Article 625 of Kegulations 77 provides that a gain to the shareholder from a distribution in liquidation may at his option be taxed as a capital net gain. This provision of the regulations is in accord with cases wherein stockholders have reported as capital transactions the redemption of stock, and that method of reporting has been approved by this Board. See Henry B. Babson, 27 B. T. A. 859; affd., 70 Fed. (2d) 304; James A. Connelly, 30 B. T. A. 331. In Edward S. Harkness, 31 B. T. A. 1100, we directly held that gain on the complete liquidation was a capital gain. The effect of those cases is to treat redemptions of stock, whether they are partial or complete liquidations, as “payments in exchange for stock.” This is the language of the statute, section 115 (c). And as the capital gain provision specifically deals with the proceeds of the “sale or exchange of capital assets”, it seems to us that that treatment is sound. We accordingly hold that the opinion in William C. Rands, supra, is wrong in so far as it treats the gain on redemption of stock as ordinary income.

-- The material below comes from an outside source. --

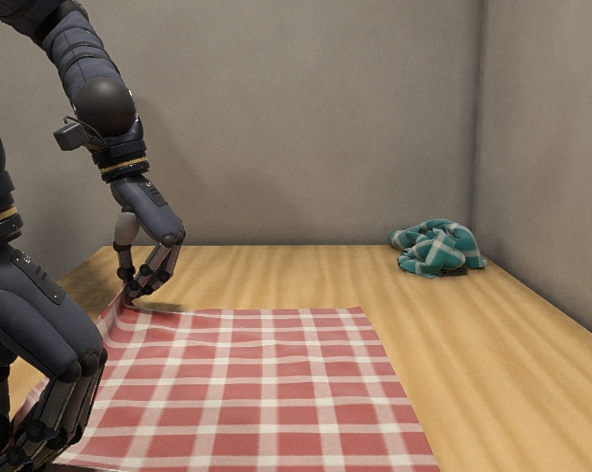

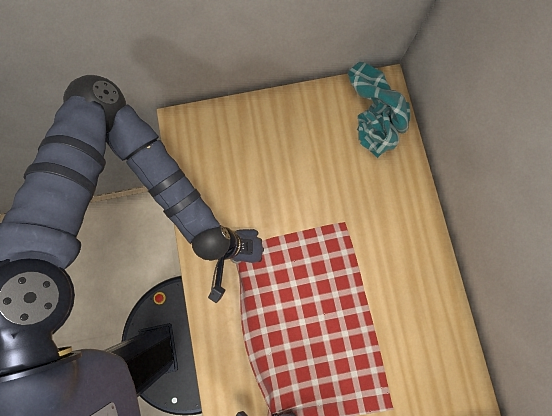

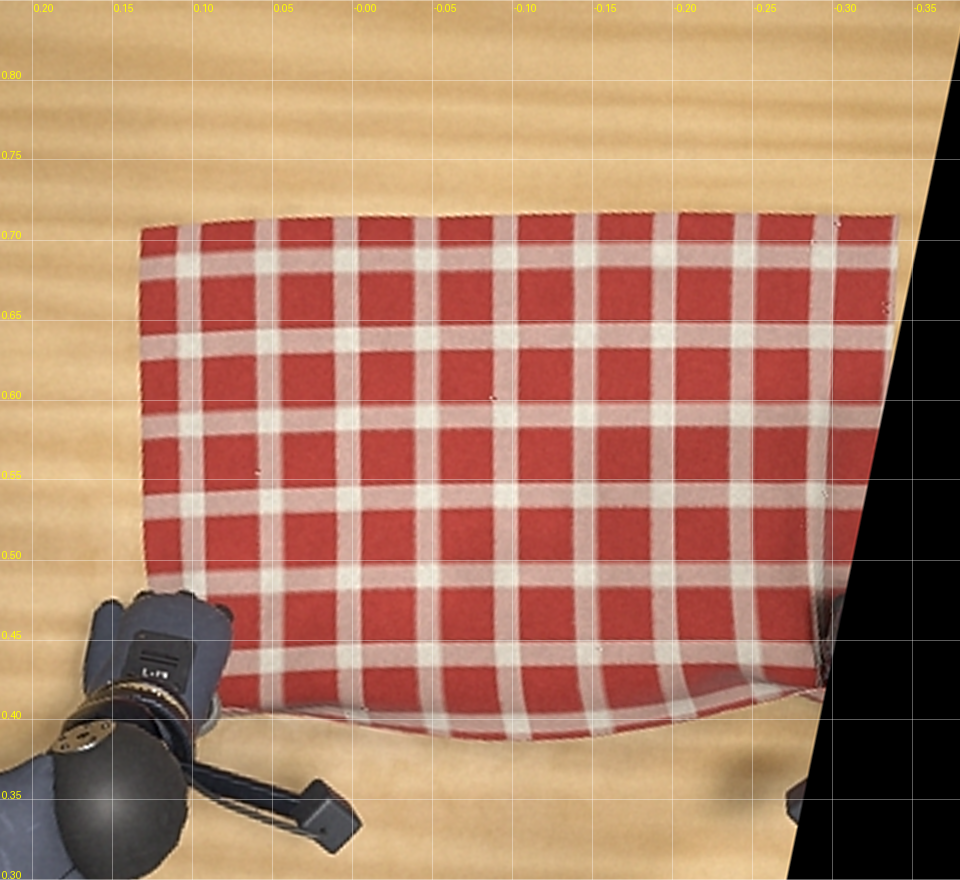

We think that there is a basic distinction between the redemption of bonds and the redemption of stock, based on the different characteristics of the two. A bond usually contains a definite promise to pay a named sum on or before a specified time. Payment in accordance with the specified terms is nothing more than the discharge of a contractual obligation to repay a sum loaned. In the case of stock, however, there is no obligation to pay any sum at any time. Quite often stock, especially preferred stock, contains a provision reserving to the issuing corporation the right to retire it, but that is nothing more than an option, and, when that option is exercised by payment of the price specified, the transaction is in every real sense a sale as fully as the exercise of an option on other personal property, or on real property. Moreover, the statutory provision dealing with partial liquidation treats only of stock and does not include bonds. Sec. 115 (c), supra.

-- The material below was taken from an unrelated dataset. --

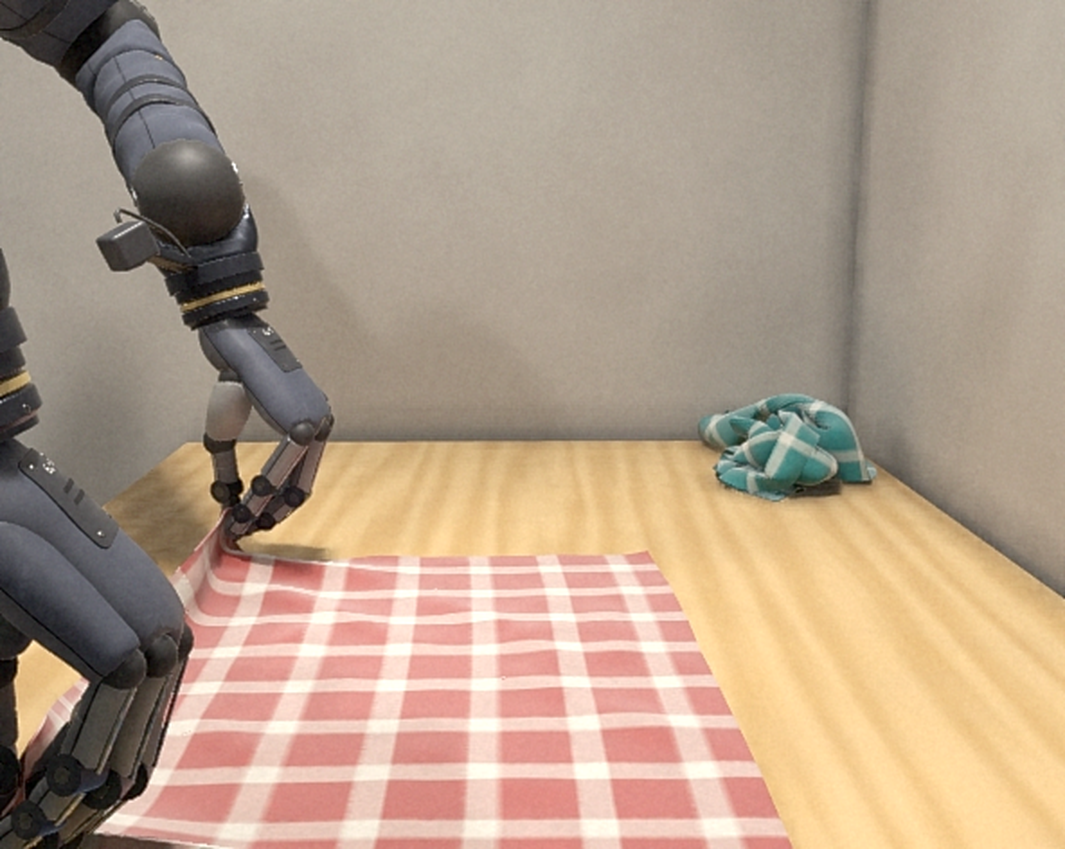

. The taxing statute treats sales and exchanges alike in providing that gain may be realized or loss sustained on either. Secs. Ill and 112. The capital gain provisions likewise apply to sales and exchanges. Sec. 101 (c). Consequently, whether a redemption is treated as a purchase by the corporation and a sale by the stockholder or as a “payment in exchange for the stock” as provided in the liquidation provision, the transaction comes within the literal provisions of the capital gain sections. We hold that petitioner properly treated the gain on redemption of her preferred stock as a capital gain.

Reviewed by the Board.

Decision will be entered under Bule 50.